Las muertes, incluso las de los fusilados, son poemas que se declaman con cadencia. La única lánguida es la del coronel Aureliano Buendía, quien con timidez, y sin saberlo, repitió la historia de su padre José Arcadio, fundador de Macondo y de la dinastía. En el patio de la casa familiar en Macondo, recostó su cabeza contra un castaño. En el patio de la casa familiar de Aracataca, donde durante seis días leímos las trescientas noventa y ocho páginas del libro, el castaño ya no existe y un hermoso pivijay lo ha reemplazado.
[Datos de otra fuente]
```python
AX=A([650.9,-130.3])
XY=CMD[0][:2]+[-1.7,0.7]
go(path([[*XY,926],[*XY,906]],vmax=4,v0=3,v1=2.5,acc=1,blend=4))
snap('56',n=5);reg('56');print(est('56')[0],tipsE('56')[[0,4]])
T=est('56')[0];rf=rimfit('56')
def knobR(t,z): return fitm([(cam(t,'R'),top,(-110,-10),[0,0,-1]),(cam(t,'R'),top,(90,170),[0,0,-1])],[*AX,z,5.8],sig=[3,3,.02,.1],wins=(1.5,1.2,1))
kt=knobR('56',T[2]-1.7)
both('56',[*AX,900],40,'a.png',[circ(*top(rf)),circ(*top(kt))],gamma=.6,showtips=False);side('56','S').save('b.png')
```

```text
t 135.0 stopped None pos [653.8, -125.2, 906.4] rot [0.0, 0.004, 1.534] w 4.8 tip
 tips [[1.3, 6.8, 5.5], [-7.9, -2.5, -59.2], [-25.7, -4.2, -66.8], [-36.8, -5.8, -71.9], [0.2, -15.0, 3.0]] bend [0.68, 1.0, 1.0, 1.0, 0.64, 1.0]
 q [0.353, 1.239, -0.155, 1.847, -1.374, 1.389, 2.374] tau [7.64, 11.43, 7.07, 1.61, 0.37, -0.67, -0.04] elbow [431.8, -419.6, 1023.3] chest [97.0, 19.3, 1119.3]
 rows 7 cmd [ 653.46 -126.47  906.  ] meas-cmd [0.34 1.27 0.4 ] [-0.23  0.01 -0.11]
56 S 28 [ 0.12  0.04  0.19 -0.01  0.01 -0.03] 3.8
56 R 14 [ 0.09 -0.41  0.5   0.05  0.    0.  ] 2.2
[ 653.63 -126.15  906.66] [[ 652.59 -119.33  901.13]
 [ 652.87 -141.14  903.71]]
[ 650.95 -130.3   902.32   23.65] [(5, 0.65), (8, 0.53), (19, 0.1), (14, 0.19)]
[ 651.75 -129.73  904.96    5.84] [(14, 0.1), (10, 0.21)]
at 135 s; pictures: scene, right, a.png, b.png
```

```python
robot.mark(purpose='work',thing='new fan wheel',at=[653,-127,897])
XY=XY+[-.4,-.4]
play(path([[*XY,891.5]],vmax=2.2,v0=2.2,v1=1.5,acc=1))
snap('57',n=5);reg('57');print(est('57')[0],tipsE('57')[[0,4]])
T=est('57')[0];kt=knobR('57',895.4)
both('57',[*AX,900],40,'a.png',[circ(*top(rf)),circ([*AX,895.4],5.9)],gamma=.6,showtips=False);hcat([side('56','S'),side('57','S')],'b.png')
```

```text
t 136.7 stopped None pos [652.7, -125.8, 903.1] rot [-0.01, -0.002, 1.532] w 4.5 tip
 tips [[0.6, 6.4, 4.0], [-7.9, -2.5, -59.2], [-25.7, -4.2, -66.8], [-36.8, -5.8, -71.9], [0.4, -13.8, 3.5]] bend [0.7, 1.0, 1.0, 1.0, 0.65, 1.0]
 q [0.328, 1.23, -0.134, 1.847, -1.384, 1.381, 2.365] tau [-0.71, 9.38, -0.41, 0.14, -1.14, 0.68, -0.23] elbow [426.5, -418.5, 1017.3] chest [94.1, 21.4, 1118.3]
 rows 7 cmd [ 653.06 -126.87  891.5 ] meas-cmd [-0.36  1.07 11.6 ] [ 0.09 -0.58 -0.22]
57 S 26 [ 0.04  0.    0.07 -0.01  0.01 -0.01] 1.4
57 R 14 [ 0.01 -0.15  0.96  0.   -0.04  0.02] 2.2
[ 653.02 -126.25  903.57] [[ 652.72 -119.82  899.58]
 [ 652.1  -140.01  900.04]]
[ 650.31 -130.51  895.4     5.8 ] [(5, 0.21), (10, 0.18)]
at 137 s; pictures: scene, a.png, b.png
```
Quisimos conocer un castaño incluso entre el rastrojo de los pasillos del cementerio de San José, pero los cataqueros no supieron responder si sobrevive alguno. Les parece que sí, en alguna parte indefinida.
Al sumar ida y regreso, el resultado es que recorrimos dos mil setenta y cuatro kilómetros por aire y tierra para releer por décima cuarta vez, un libro: el libro. Valió la pena.